Restoring the Sacred

Monday, December 25, 2017

Fr. Perricone: Christmas and Nietzsche’s Abyss


From Crisis Magazine today:

In 1609 the last great altarpiece was painted in Sicily. Its artist was the Renaissance genius, Michelangelo Merisi da Caravaggio, known to the generations simply as Caravaggio. The title of the masterpiece is the Adoration of the Shepherds. It is a strange painting, insomuch as it depicts the familiar Christmas scene with no angels, no trumpets, no human tributes and no celestial light. All the spectator sees is the Blessed Virgin Mary, as a refugee mother owning nothing but the clothes on her back... 
When Bethlehem fades from the heart and souls of men, then their starved souls escape to a dead-end transcendence. Look at our culture without Christ.
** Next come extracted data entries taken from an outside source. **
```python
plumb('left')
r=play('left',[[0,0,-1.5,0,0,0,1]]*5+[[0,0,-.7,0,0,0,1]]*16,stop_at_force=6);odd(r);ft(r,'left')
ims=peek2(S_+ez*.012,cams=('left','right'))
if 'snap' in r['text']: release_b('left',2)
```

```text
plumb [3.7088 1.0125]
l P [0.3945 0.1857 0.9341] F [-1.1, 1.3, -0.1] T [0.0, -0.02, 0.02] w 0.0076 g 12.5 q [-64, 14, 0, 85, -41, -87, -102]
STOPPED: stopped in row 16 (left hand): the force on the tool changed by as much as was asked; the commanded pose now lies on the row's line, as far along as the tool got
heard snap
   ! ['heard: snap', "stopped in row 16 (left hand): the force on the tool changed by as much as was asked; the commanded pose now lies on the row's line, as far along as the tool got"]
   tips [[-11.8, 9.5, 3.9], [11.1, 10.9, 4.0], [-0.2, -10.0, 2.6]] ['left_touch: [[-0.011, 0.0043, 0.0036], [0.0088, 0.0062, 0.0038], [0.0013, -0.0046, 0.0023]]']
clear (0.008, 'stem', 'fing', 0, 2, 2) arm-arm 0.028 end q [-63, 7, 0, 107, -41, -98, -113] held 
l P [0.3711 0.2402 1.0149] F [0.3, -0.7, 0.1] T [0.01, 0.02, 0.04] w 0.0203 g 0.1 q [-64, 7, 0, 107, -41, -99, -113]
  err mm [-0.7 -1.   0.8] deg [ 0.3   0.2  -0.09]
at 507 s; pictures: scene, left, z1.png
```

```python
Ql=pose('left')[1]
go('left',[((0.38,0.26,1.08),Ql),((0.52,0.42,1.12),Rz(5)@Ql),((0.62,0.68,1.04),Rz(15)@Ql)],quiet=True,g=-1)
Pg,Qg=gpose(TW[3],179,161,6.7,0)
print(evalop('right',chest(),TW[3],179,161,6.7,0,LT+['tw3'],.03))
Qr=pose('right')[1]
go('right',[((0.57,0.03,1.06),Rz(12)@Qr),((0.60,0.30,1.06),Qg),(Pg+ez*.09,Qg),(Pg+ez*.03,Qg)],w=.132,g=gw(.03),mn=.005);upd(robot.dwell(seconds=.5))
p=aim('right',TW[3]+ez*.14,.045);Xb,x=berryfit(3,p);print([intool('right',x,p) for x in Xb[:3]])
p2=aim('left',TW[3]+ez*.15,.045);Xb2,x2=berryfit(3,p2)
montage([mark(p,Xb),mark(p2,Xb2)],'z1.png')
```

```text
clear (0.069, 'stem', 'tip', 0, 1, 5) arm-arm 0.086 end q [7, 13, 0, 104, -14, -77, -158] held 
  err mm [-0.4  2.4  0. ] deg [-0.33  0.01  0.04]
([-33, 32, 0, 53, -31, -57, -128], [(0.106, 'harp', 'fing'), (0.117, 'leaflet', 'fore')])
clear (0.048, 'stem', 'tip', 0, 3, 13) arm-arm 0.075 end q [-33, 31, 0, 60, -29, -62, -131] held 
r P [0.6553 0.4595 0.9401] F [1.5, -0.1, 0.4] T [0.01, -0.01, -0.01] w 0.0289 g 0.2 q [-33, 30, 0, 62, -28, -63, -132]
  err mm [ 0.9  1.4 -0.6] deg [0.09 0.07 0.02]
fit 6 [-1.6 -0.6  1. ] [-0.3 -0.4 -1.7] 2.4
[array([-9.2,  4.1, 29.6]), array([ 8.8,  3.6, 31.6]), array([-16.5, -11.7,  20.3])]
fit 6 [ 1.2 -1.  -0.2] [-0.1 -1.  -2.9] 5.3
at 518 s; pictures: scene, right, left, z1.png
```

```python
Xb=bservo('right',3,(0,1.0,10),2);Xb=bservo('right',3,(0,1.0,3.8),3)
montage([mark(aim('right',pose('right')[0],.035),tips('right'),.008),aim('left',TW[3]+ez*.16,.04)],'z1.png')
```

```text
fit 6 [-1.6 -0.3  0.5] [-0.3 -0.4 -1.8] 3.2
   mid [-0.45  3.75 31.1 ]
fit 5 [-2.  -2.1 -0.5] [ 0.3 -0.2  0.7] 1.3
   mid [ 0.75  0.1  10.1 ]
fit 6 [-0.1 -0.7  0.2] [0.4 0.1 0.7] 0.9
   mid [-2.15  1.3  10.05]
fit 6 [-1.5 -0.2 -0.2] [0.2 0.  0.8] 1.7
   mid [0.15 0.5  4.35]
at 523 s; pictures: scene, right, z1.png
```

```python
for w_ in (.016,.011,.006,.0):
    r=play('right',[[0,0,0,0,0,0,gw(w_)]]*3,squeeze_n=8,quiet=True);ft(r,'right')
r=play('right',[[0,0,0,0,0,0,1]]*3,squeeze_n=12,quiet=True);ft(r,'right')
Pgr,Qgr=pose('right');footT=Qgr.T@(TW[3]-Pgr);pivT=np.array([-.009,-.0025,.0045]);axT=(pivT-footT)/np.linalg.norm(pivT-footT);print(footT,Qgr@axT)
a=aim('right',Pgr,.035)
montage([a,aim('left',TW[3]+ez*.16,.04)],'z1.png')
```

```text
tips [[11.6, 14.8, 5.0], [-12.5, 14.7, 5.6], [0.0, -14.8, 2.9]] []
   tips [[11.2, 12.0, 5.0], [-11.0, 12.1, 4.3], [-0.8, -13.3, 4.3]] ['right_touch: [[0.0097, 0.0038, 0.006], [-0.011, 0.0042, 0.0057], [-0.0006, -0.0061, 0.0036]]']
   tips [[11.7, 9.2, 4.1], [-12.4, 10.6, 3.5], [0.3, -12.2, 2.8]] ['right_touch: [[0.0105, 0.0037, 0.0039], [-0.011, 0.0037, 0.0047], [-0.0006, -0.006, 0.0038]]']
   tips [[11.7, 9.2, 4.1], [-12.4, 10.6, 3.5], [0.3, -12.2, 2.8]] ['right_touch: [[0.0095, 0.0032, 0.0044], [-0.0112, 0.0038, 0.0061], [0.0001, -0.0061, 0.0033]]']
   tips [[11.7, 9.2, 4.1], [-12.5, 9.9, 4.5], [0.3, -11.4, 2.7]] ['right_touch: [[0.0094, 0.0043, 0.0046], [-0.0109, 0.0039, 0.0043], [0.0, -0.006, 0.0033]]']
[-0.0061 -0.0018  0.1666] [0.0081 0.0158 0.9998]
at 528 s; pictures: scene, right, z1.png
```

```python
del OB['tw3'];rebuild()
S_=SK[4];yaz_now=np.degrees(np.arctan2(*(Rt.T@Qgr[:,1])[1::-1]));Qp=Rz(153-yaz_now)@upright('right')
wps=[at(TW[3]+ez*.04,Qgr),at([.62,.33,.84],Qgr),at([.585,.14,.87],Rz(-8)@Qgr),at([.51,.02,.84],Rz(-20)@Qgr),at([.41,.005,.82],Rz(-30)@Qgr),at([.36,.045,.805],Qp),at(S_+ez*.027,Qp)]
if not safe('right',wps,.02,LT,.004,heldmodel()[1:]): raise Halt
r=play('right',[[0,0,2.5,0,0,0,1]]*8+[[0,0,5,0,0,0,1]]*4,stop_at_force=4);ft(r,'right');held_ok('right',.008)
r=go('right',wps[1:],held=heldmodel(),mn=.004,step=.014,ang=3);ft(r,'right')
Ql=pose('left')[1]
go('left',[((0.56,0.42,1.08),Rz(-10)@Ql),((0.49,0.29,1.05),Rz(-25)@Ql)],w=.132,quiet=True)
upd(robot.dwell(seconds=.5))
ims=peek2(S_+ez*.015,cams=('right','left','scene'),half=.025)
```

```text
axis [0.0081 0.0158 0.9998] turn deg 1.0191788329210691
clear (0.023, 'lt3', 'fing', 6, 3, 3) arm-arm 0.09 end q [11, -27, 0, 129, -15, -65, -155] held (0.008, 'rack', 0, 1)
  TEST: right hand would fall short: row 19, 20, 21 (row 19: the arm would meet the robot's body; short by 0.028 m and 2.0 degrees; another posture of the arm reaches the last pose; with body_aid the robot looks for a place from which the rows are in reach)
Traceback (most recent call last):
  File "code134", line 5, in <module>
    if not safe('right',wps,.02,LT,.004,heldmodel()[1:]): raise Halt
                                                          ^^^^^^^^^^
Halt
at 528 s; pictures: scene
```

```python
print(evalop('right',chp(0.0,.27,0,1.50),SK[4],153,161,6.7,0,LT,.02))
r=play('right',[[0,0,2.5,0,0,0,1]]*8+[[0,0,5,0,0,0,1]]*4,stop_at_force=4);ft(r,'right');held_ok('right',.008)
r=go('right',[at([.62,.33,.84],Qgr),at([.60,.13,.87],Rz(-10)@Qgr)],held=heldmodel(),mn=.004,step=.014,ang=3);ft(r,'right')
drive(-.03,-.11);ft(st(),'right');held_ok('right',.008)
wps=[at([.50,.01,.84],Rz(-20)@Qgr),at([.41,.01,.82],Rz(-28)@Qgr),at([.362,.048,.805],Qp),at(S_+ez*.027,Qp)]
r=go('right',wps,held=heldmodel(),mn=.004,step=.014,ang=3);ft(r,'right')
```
Its men and women, especially its young, seek to step beyond their flattened world by absorption with ghosts, and zombies; with end of the world obsessions and cartoon superheroes. In Eliot’s arresting lines from Burnt Norton, they “distract themselves from distractions by distractions.” A thousand pities—for the true Hero is so close—awaiting them in the unintimidating face of a Divine Child... 
Christmas imposes upon every Catholic a solemn obligation: to tell the world that our joy, our answer, our peace and our rescue lay in the humility of Bethlehem. We must tell them that looking anywhere else is staring into the abyss.